Law Students Help Chinese Grassroots Activists Challenge Polluters

Kristen McDonald
Date: March 29, 2013
Pacific Environment’s law interns Li Jianqiang (left) and Liu Hong (right) with Xu Yangmin, a visionary environmental lawyer and dean of Ocean University’s School of Law, our project partner.

 

At the orientation meeting for Pacific Environment’s new environmental law internship program in China this past weekend, I walked with a group of law students down a broad Qingdao street toward dinner.  “Maybe we’ll come back to Qingdao to start our own environmental group when we graduate,” one of them said, and the rest agreed with enthusiastic laughs.

That afternoon, the students met their soon-to-be supervisors at grassroots environmental organizations across China. Not much older than the students themselves, the participating supervisors work hard to protect China’s environment and are partners in Pacific Environment’s ongoing support program. After meeting them, one student said, “They don’t seem jaded like all our classmates who go to work for companies; they still seem young and full of energy.”

Law students in China lack practical experience working with the law; their education emphasizes rigorous training in theory and case law, but schools offer few chances for law students to leave the classroom to work on real live cases. At the same time, grassroots organizations in China increasingly need professional assistance and legal tools to stop polluters, protect pollution victims, and hold polluters accountable.

Groups like the Beijing-based Center for Legal Assistance to Pollution Victims (CLAPV), which has pioneered efforts in this area, know they can’t do it alone. This is one reason why CLAPV’s charismatic leader Wang Canfa was keen to attend our orientation meeting, and provide moral and technical support for the students and their hosts. “Right now, NGOs in China lack staff with legal knowledge; if law students like these can spend time at Chinese NGOs, it will certainly help them a lot.”

This is me with Wang Canfa, founder and leader of Center for Legal Assistance to Pollution Victims, the first organization to provide legal aid to people and communities injured by pollution throughout China.
This is me with Wang Canfa, founder and leader of Center for Legal Assistance to Pollution Victims, the first organization to provide legal aid to people and communities injured by pollution throughout China.
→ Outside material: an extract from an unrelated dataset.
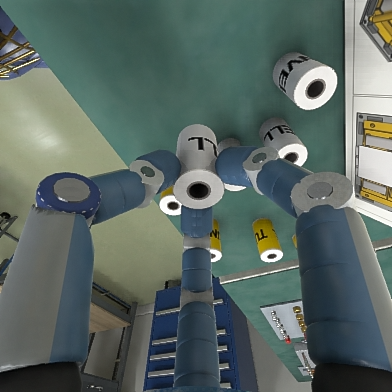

The students will face many obstacles in bringing legal tools to water pollution fights. For example, during a presentation by an activist from one of the participating organizations, Blue Dalian, we learned how a group of villagers whose water has been poisoned by illegal gold mining waited several months to have their case heard at a local court, only to eventually find out that the case had been rejected.

Rules about NGO involvement in legal challenges are still being tested, but there are many areas where grassroots NGOs, like Pacific Environment’s partners, can help. Recently, one group, Green Anhui, wrote a legal guide for pollution victims, [link] which they are distributing in their project area. Green Stone has been developing a database on Environmental Impact Assessments in Jiangsu Province, and they will seek help from their Ocean University intern to understand public involvement provisions and corporate responsibility under the law.

A volunteer discussing Green Anhui’s new legal guide for pollution victims with a villager in Anhui Province, China.
A volunteer discussing Green Anhui’s new legal guide for pollution victims with a villager in Anhui Province, China.

After our day-long orientation meeting, we took a day to visit Qingdao’s famed Lao Mountain, a granite outcropping crisscrossed by waterfalls, stairs, and pagodas. As we huffed up one particularly steep set of stairs, an environmental law PhD student who will join Green Stone this spring told me a about his research topic.

“I study environmental behavior,” he told me, “specifically, how and why companies choose to develop corporate social responsibility programs, and what their attitudes are about the environment.” Through the internship, he hopes to be able to conduct interviews with some of the more progressive companies and government officials in Nanjing, while also assisting Green Stone to fine tune their online platform for involving citizens in monitoring pollution and commenting on environmental impact assessments. Meanwhile, the NGO participants are excited to receive an infusion of new legal knowledge and tools.

“We are always feeling understaffed, and most of our staff really lacks professional training. We have to learn as we go,” one participant told me. “That is why it is so important to have programs like this where we can get help from someone with specific legal knowledge; we look forward to hearing new perspectives on problems we haven’t been able to solve ourselves.”

Pacific Environment and Ocean University’s Legal Internship Program is starting the first pilot internships in April 2013. Interns will be providing legal tools and assistance to our partner organizations Green Stone, Blue Dalian, and Green Anhui. Lots of students and groups wanted to participate, and we hope to expand the program next year to satisfy the urgent demand for legal support at grassroots NGOs across China to enable them to help pollution victims and pressure polluters to clean up their act.